When it comes to Nobel laureates, the "eminence effect" (Leuba 1916), showing a lower level of religiosity among scientists of renown, as compared with lesser ones, has been demonstrated again. What this study of the most eminent scientists of the century has shown is that eminence accentuates differences in both religious affiliation and reli­giosity between scientists and the general population, so that eminence in natural and social sciences (and even in literature) is clearly tied to a personal distance from religion.
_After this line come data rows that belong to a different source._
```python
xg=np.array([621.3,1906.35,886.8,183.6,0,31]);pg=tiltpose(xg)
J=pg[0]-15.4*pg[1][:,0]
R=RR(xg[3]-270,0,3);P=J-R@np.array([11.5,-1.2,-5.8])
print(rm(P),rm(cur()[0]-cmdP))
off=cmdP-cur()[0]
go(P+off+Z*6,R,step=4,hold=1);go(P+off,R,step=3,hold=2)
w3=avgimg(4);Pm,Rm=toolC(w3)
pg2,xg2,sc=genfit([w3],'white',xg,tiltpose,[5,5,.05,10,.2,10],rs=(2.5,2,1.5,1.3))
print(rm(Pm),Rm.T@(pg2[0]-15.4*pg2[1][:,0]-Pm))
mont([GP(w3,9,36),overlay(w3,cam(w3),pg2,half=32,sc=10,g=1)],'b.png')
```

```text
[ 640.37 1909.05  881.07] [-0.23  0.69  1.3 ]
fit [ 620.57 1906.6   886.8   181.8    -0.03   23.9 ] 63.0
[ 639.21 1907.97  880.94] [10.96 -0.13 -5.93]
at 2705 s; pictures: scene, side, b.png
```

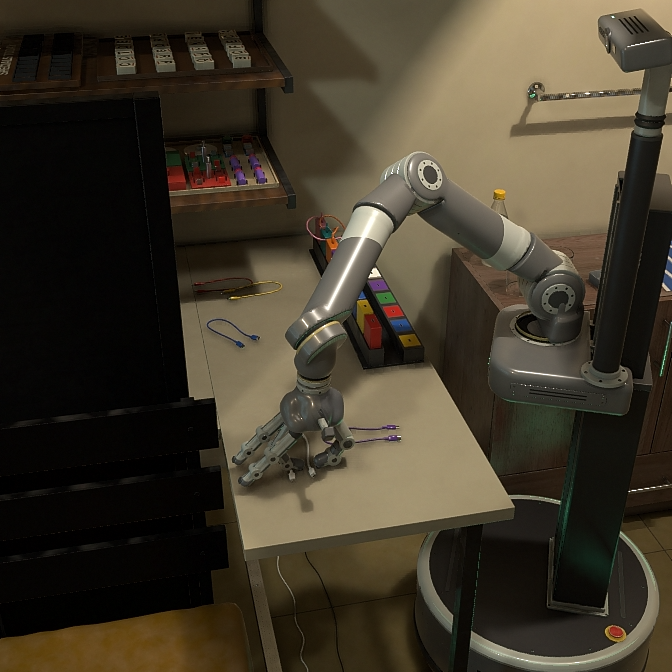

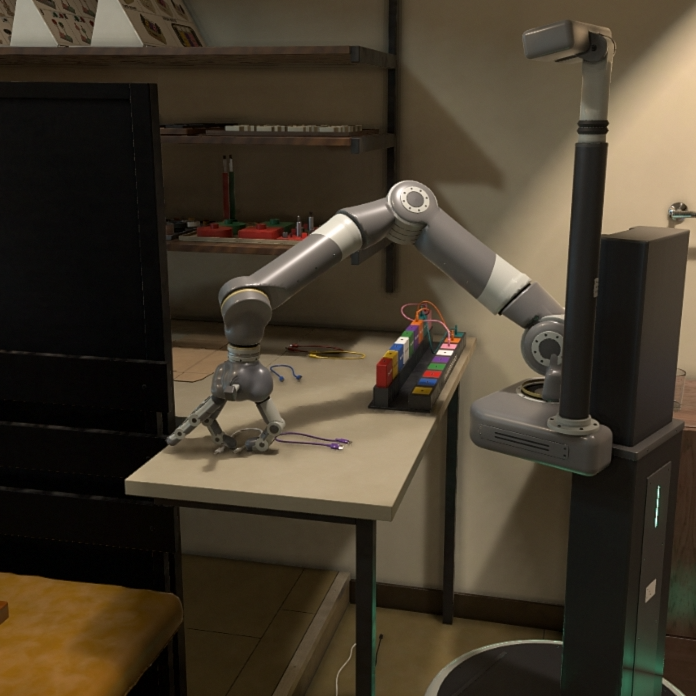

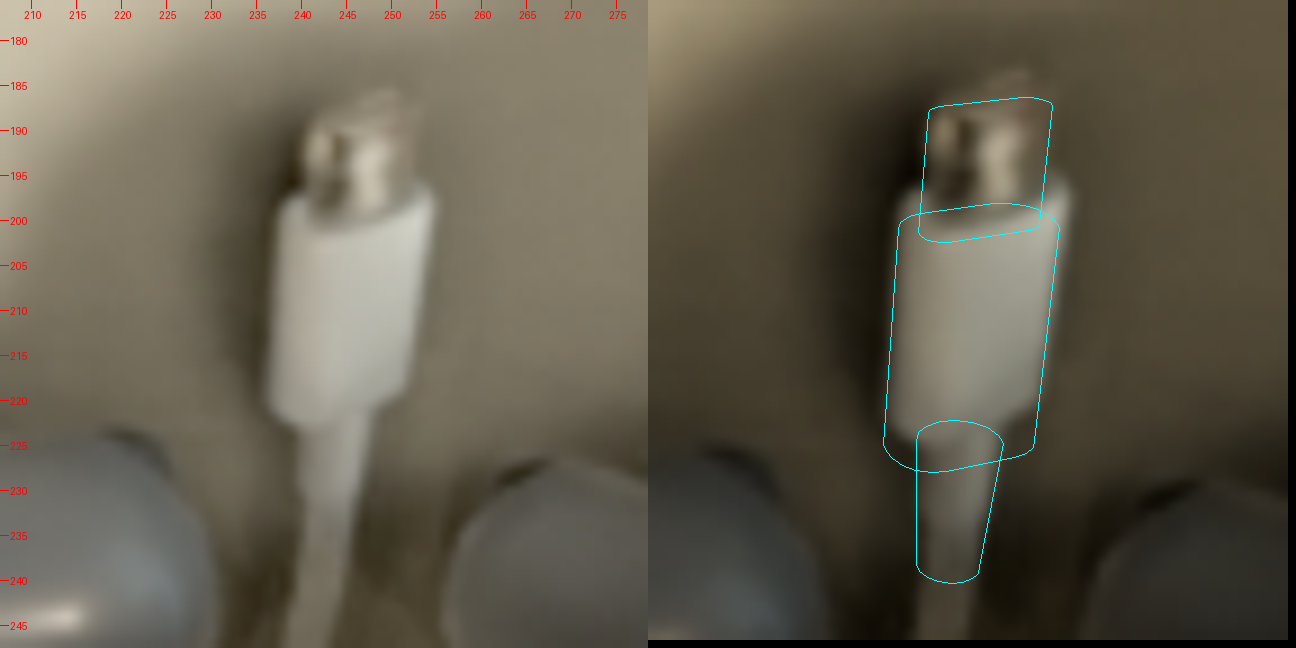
If there were any doubts about the irreligiosity of eminent scientists after looking at the biographical, secondary data in the Sherby and Odelberg (2000) book, they were laid to rest thanks to the survey done in 1996 by Larson and Witham. Larson and Witham (1997,1998) performed an exact replication of the 1914 and 1933 surveys by James H. Leuba. Larson and Witham used the same wording and sent questionnaires to 517 members of the United States National Academy of Sciences from the biological and physical sciences (i.e., mathematicians, physicists, and astronomers; many members of the National Academy of Sciences are Nobel laureates). The return rate was slightly over 50 percent. The results showed that the percentage of believers in a personal God among eminent scientists in the United States was 27.7 in 1914,15 in 1933, and 7.0 in 1998. Belief in personal immortality was slightly higher (35.2% in 1914, 18% in 1933, and 7.9% in 1998).
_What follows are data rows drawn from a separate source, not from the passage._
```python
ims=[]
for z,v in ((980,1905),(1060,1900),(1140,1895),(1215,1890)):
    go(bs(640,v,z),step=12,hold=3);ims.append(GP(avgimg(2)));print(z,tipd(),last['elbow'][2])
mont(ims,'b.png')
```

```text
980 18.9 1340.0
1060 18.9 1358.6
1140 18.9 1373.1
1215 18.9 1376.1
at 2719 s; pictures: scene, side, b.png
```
The findings demonstrate, first, that the process of turning away from religion among the most eminent scientists has been continuing over the past century, and, second, that in the United States, eminent scientists, with only 7 percent believing in a personal God, present a mirror image of the general population, where the corresponding percentage hovers around 90 percent in various studies. Larson and Witham state that "disbelief in God and immortality among NAS biological scientists was 65.2% and 69.0%, respectively, and among NAS physical scientists it was 79.0% and 76.3%. Most of the rest were agnostics on both issues, with few believers. We found the highest percentage of belief among NAS mathematicians (14.3% in God, 15.0% in immortality). Biological scientists had the lowest rate of belief (5.5 % in God, 7.1 % in immortality), with physicists and astronomers slightly higher (7.5% in God, 7.5% in immortality)." The article concludes with the following remarks: "As we compiled our findings, the NAS issued a booklet encouraging the teaching of evolution in public schools. The booklet assures readers, 'Whether God exists or not is a question about which science is neutral.' NAS president Bruce Alberts said: 'There are many very outstanding members of this academy who are very religious people, people who believe in evolution, many of them biologists.' Our survey suggests otherwise."
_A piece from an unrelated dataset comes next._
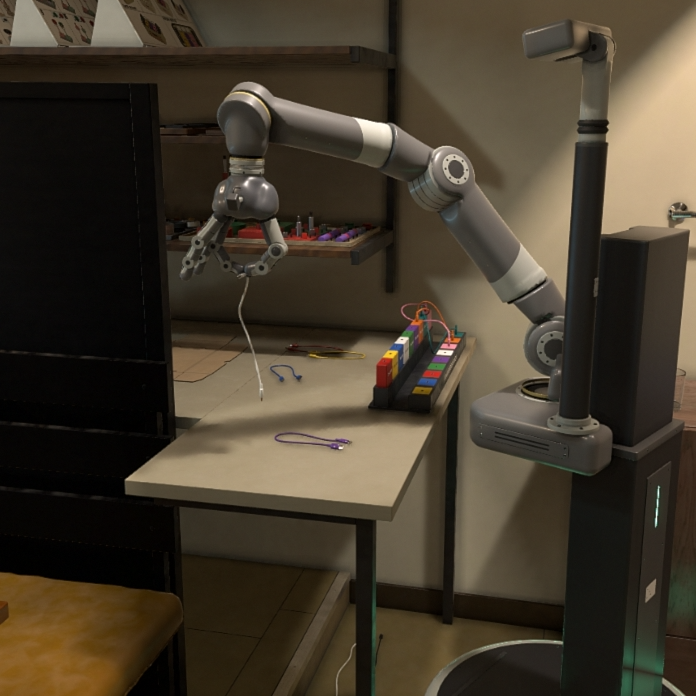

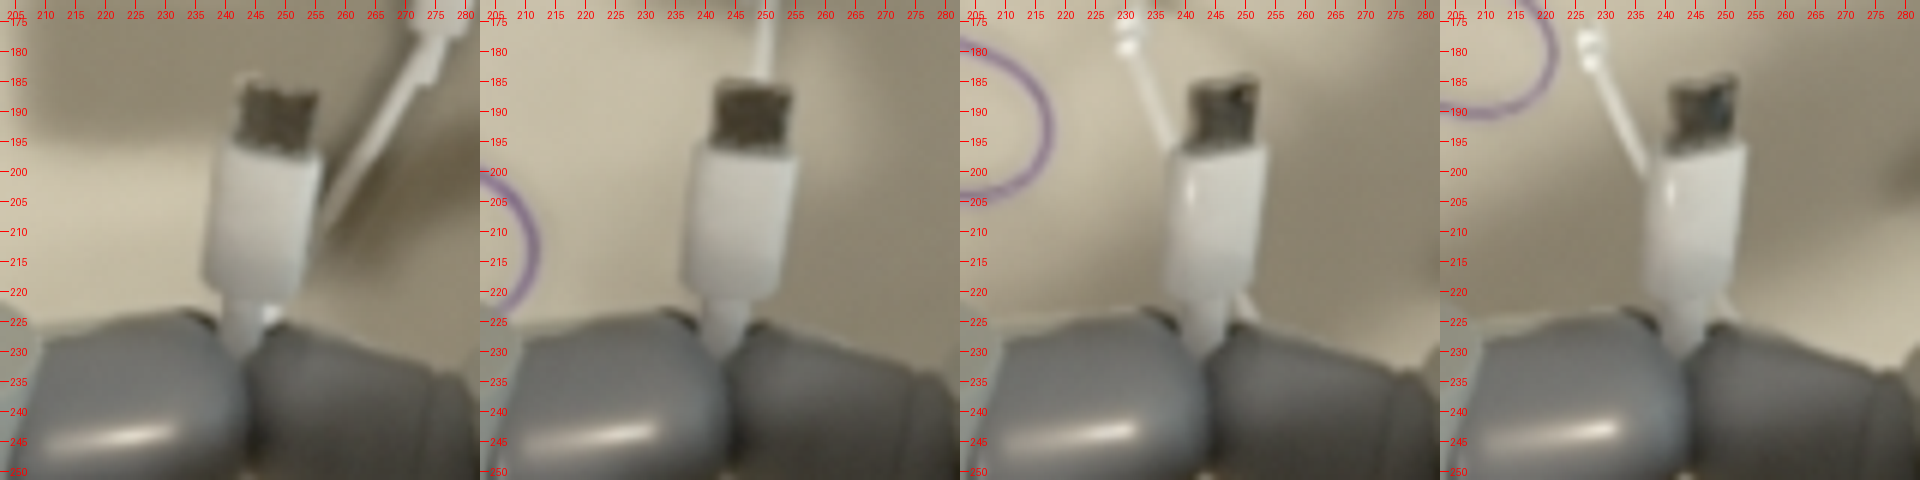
What the findings regarding the Nobel laureates and the U.S. National Academy of Sciences show is that since the nineteenth century an international intellectual elite, made up of creative and highly secular individuals, committed to the life of the mind, has been in existence. (Those studied by Leuba in 1914 and those awarded the Nobel Prize in the early years, between 1901 and 1950, had their formative years in the nine­teenth century. Among those awarded the Nobel Prize before 1920, most were born before 1850.) Academics and scientists are expected to excel in skepticism, critical thinking, free thought, innovation, tolerance of uncertainty and independence. If I may be permitted a psychodynamic interpretation, what these individuals had in addition to their intellect and creativity, was a strong desire to create distance between the world views of their parents and dominant culture.

Concluding remarks

What we are able to conclude about the archetypal atheist in Western society today is that such a person is much more likely to be male, married and with higher education. What about an atheist personality profile? I think a tentative psychological profile can be offered. We can say that atheists show themselves to be less authoritarian and credulous, les dogmatic, less prejudiced, more tolerant to others, more law-abiding, liberal, compassionate, conscientious and well educated. Many are highly intelligent, life-long learners, and committed to the intellectual and scholarly life. In short, they are good to have as your next door neighbor.